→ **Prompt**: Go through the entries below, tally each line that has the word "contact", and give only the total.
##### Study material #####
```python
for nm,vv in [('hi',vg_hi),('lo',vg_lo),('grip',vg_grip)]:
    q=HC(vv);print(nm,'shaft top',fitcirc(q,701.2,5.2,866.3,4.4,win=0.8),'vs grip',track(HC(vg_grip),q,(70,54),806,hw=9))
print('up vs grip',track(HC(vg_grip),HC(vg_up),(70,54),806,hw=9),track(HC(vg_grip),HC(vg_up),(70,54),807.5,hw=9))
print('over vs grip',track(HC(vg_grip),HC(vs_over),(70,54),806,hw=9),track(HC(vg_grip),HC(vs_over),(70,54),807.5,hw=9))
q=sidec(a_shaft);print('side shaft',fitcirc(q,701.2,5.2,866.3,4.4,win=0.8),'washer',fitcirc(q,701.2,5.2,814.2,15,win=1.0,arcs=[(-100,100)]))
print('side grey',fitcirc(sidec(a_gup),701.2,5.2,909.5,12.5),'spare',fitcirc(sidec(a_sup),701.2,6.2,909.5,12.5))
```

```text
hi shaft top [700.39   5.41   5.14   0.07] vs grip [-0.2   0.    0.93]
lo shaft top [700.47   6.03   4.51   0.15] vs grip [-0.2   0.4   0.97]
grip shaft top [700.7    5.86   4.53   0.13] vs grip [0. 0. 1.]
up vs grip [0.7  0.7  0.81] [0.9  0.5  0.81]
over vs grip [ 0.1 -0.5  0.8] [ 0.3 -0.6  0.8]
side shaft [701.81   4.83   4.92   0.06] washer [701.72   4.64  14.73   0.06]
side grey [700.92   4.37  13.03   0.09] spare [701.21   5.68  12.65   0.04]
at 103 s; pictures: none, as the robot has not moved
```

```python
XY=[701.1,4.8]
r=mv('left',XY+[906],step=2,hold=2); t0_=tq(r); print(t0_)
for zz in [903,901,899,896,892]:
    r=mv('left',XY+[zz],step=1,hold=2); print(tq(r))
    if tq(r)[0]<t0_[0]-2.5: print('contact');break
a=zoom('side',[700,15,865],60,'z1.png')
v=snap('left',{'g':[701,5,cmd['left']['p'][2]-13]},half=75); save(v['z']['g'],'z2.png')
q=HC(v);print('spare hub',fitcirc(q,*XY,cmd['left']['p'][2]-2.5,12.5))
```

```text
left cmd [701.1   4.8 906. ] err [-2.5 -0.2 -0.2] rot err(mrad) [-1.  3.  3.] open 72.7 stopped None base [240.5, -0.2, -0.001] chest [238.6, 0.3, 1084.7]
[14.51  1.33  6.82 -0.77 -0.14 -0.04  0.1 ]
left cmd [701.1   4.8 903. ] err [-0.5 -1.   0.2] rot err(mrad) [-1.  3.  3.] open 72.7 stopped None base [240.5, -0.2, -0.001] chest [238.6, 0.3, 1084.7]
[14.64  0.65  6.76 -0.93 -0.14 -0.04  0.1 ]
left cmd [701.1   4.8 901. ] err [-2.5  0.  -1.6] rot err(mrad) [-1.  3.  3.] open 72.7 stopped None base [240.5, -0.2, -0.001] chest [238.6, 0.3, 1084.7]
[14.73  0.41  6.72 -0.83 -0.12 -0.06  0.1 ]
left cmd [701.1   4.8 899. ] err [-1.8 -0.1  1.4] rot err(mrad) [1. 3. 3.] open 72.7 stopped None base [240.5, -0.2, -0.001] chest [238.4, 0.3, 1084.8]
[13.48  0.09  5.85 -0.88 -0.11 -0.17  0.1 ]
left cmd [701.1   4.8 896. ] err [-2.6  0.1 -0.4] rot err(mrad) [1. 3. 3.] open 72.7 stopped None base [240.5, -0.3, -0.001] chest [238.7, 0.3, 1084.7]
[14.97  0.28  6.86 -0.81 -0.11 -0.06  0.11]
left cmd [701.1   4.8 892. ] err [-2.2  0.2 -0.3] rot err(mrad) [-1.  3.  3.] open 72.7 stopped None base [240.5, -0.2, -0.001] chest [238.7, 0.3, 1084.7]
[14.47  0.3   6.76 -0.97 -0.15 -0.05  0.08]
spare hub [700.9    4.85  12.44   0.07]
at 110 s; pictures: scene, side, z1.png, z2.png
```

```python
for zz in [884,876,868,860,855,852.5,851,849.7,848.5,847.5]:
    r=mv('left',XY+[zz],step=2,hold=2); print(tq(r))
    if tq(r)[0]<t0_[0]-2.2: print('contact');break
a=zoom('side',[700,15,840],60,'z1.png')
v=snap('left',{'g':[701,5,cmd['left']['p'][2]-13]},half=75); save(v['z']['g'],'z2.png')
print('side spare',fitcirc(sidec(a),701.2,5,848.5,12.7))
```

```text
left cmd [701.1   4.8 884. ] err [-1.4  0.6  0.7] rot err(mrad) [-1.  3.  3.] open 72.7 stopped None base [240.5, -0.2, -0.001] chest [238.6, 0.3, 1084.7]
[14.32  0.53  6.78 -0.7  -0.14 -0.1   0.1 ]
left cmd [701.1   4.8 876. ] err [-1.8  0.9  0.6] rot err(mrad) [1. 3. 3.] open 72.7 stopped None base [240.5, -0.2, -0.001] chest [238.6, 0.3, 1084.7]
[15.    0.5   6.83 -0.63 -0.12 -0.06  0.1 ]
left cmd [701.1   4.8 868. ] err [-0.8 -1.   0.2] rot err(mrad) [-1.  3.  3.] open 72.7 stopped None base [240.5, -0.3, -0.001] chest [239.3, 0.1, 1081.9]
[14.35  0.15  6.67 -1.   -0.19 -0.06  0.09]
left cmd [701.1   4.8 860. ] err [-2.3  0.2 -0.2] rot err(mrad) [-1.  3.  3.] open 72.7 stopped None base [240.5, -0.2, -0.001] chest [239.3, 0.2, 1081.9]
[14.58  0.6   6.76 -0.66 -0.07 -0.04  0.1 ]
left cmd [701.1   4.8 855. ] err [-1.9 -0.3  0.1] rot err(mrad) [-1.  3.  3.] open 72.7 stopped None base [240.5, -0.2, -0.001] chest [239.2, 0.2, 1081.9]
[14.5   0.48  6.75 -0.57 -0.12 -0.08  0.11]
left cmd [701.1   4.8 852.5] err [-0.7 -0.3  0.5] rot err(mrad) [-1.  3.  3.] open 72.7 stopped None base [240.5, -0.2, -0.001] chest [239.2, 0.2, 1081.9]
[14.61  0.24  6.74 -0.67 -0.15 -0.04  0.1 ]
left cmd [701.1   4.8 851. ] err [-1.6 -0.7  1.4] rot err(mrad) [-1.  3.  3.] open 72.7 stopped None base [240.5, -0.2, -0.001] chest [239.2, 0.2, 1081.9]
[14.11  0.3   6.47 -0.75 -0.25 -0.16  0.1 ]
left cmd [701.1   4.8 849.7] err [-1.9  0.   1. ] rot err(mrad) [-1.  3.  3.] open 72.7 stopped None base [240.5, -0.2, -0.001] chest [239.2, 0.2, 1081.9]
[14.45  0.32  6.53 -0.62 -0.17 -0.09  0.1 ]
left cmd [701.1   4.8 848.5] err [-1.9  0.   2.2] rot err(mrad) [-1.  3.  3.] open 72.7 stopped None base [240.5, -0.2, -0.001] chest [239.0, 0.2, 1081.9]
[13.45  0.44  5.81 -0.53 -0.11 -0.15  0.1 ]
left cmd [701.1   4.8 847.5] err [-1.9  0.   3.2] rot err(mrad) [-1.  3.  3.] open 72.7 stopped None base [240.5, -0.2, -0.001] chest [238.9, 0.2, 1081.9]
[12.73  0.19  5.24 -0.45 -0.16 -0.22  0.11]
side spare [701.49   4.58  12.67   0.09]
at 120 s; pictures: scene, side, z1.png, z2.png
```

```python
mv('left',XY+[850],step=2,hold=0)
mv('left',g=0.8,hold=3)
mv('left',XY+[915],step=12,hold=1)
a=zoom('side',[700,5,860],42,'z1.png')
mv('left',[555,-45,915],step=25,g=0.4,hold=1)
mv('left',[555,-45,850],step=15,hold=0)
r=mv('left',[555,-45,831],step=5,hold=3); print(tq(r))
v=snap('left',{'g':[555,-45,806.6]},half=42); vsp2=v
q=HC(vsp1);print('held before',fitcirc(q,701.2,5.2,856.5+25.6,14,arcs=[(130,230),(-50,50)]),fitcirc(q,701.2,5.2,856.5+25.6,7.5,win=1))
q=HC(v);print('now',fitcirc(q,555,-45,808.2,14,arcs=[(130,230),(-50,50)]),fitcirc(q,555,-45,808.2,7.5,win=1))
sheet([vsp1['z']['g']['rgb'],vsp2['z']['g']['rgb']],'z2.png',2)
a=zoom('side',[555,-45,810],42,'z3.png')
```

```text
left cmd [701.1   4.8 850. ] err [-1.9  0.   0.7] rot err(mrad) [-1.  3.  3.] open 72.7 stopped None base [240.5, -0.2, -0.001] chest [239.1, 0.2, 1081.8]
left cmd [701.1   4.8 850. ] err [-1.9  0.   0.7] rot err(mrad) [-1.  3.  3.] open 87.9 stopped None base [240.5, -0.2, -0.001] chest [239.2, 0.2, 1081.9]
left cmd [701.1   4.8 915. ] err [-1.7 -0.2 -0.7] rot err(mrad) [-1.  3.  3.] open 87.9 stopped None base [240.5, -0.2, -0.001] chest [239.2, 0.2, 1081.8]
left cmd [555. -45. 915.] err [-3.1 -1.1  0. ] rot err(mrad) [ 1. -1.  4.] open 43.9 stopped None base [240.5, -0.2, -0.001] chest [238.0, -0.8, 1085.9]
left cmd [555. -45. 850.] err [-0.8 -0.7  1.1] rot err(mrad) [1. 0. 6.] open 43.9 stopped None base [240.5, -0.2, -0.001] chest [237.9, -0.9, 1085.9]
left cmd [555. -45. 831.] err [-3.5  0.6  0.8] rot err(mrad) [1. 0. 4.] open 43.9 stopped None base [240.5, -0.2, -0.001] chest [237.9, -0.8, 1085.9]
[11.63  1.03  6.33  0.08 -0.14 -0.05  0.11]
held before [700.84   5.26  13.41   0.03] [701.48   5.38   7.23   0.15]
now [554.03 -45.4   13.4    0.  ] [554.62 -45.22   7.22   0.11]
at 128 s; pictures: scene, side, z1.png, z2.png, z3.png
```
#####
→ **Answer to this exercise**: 2